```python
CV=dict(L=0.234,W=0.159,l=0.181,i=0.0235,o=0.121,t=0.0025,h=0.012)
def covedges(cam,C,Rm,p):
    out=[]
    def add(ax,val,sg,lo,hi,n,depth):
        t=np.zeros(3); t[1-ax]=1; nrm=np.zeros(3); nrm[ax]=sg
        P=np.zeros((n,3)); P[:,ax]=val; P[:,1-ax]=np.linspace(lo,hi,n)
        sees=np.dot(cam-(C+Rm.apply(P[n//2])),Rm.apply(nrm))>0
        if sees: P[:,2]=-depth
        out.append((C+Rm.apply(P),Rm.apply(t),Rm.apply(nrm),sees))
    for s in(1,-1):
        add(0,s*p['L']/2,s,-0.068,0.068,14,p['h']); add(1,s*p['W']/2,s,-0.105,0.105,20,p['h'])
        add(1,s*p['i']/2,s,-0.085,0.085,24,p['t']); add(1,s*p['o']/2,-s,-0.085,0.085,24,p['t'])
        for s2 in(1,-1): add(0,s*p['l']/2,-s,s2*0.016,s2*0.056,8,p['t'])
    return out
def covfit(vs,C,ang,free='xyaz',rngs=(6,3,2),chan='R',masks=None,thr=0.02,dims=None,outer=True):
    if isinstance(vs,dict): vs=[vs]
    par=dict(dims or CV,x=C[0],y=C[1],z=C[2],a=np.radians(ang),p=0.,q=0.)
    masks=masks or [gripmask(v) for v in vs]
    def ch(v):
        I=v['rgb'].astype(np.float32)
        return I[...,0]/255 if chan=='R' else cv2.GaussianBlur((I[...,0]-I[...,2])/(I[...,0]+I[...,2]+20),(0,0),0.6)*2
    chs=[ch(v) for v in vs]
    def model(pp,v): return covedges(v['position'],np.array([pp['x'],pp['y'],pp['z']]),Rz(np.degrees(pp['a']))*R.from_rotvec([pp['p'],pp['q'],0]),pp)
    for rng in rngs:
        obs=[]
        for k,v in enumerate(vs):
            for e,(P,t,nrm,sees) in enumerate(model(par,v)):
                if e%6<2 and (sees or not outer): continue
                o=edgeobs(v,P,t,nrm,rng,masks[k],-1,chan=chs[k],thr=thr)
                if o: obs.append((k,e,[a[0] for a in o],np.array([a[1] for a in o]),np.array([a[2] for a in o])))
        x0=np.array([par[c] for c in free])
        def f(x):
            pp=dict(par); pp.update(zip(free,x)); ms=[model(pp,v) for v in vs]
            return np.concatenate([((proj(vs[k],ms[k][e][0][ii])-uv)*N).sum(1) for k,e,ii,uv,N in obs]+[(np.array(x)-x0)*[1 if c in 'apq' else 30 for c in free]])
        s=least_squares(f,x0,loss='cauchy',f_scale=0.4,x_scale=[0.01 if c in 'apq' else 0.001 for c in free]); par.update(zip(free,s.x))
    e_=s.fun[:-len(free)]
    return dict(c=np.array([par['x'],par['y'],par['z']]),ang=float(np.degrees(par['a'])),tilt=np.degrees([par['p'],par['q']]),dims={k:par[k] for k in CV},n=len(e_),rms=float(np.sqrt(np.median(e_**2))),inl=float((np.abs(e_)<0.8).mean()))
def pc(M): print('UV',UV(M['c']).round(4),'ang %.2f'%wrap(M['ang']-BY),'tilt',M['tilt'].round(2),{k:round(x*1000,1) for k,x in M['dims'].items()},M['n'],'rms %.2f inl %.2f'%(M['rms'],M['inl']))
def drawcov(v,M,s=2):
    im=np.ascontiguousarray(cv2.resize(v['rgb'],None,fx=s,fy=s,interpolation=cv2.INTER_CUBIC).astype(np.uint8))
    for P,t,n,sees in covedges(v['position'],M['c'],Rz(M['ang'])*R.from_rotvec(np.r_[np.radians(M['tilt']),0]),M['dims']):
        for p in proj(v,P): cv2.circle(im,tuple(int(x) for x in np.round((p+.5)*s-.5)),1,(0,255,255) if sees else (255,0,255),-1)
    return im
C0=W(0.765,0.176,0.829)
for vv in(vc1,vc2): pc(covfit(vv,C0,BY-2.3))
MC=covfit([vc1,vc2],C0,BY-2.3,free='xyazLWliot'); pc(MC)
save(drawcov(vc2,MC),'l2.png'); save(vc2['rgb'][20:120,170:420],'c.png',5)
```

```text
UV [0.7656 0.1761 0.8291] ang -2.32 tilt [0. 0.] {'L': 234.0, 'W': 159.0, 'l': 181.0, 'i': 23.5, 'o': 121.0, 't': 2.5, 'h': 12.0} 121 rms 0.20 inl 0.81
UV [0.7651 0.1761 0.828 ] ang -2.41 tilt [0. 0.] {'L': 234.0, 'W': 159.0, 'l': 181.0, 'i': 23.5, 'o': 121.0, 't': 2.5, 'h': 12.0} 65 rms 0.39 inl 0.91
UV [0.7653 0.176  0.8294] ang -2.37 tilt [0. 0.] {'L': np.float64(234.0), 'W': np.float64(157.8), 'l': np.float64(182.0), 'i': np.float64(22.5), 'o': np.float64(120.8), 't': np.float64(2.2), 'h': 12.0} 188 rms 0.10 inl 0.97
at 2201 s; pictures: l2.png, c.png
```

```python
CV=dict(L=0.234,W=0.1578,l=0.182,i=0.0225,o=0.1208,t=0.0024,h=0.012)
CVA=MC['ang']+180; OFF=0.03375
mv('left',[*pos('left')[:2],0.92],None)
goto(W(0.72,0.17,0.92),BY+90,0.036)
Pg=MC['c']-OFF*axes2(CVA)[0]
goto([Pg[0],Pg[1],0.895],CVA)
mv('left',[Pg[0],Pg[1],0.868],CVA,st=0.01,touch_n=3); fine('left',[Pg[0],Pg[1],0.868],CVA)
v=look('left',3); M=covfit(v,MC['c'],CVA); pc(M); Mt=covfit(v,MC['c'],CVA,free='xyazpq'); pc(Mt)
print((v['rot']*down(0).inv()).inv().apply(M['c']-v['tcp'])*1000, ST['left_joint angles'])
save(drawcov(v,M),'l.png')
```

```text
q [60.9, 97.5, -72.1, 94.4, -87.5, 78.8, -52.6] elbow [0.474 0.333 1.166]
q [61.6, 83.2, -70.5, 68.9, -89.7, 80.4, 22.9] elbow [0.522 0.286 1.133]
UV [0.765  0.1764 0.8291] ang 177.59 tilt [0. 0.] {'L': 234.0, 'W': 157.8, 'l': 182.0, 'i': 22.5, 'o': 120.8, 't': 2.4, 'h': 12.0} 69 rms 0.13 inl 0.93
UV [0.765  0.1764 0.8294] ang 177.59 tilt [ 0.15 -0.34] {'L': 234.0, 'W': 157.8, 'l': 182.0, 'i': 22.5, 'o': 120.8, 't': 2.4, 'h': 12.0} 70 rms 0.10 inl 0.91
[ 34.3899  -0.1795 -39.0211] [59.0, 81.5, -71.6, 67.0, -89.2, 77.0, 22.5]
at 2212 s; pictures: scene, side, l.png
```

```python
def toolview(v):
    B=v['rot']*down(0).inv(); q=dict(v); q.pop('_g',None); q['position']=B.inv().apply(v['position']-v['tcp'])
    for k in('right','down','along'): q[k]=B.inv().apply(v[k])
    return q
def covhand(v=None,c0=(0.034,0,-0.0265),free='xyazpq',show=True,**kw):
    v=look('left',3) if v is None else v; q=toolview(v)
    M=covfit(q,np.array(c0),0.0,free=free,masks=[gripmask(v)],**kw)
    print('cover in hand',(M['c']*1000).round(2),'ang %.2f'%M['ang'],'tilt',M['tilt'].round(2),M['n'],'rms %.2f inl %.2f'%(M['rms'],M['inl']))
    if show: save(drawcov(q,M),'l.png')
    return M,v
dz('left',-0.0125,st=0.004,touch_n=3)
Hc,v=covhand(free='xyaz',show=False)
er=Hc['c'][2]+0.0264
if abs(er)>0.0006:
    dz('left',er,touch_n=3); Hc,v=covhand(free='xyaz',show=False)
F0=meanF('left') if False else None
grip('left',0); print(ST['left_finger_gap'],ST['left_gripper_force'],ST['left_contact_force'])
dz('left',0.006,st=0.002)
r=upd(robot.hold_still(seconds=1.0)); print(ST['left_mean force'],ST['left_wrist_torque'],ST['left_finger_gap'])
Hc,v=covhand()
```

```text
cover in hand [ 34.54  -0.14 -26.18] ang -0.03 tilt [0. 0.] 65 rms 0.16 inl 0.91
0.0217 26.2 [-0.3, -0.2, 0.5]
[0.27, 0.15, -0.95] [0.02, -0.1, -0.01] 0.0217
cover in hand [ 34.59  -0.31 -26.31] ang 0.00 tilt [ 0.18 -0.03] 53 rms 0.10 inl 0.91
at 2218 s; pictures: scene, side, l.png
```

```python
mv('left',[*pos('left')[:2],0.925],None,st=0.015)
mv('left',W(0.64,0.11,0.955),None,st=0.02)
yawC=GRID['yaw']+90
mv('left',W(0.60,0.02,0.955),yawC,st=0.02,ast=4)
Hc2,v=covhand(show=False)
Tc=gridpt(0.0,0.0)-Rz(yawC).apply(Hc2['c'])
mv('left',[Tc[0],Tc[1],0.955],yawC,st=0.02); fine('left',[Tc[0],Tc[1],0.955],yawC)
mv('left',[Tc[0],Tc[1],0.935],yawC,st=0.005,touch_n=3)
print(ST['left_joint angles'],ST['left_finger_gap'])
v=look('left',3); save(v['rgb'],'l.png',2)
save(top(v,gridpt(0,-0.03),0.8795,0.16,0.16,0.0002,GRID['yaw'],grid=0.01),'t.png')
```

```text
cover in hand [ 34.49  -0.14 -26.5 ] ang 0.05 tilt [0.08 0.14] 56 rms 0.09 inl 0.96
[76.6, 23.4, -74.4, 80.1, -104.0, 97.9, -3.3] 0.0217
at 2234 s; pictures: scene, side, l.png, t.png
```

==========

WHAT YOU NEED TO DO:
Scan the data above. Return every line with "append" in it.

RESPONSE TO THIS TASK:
        out.append((C+Rm.apply(P),Rm.apply(t),Rm.apply(nrm),sees))
                if o: obs.append((k,e,[a[0] for a in o],np.array([a[1] for a in o]),np.array([a[2] for a in o])))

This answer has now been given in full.